Ибо Гоголь — это Тартюф, который мог бы сочинить Мольера, чего рядовой Имярек так никогда бы и не понял, если б уступил другим наряд по сортиру.
Армия любит чествовать воинские подвиги. Этот отмечен лишь александрийским двустишием, нацарапанным очень высоко по чугуну сливного бачка и принадлежащим к лучшим образцам французской поэзии:
Сев на толчок, клянусь пуристу педагогу ль:Он стал толчком к тому, чтоб мне открылся Гоголь.(Со своей стороны, старик Клемансо — «Тигр» Клемансо, тоже солдат не из последних, — отзывался с благодарностью о хроническом запоре, не будь которого, по его словам, он так и не имел бы счастья прочесть «Мемуары» Сен-Симона.)
8
Право втыкаться
Я втыкаюсь, мы втыкаемся, пусть себе и они втыкаются.
Это значит, что мы позволяем себе выудить с полки первую попавшуюся книгу, открыть ее на любой странице и воткнуться на минутку, потому что у нас в распоряжении только эта минутка и есть.
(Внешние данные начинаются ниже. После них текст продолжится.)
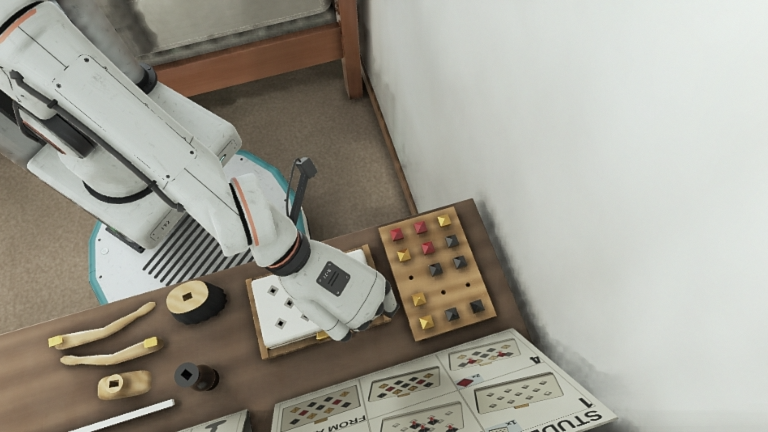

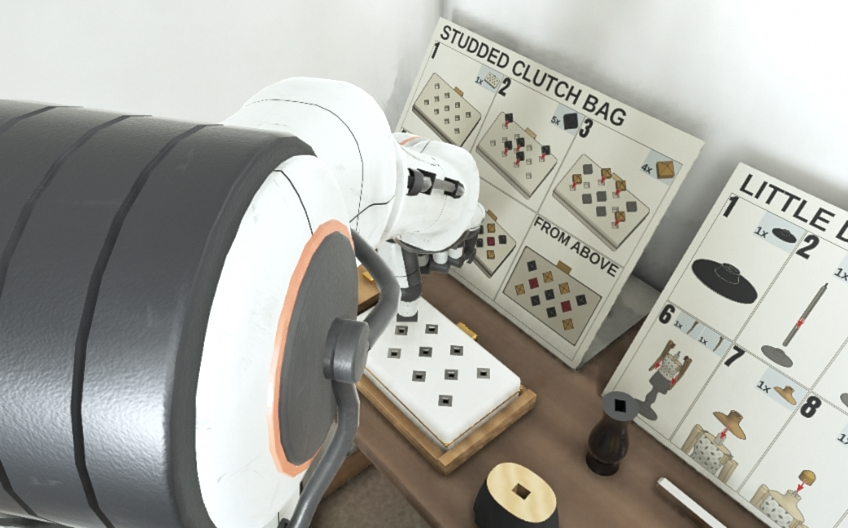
В некоторые книги втыкаться удобнее, потому что они состоят из отдельных коротких текстов: полное собрание сочинений Альфонса Алле или Вуди Аллена, новеллы Кафки или Саки, «Коллажи» Жоржа Перроса, старый добрый Ларошфуко и большинство поэтов…
Вне зависимости от этого всегда можно открыть Пруста, Шекспира или «Письма» Раймонда Чандлера на любой странице, воткнуться и читать с любого места без малейшего риска разочароваться.
Если нет ни времени, ни средств, чтобы провести неделю в Венеции, зачем отказывать себе в праве заглянуть в нее на пять минут?
9
Право читать вслух
Я спрашиваю ее:
— Тебе читали вслух, когда ты была маленькая?
Она отвечает:
— Нет, никогда. Отец был то и дело в разъездах, а мать слишком занята.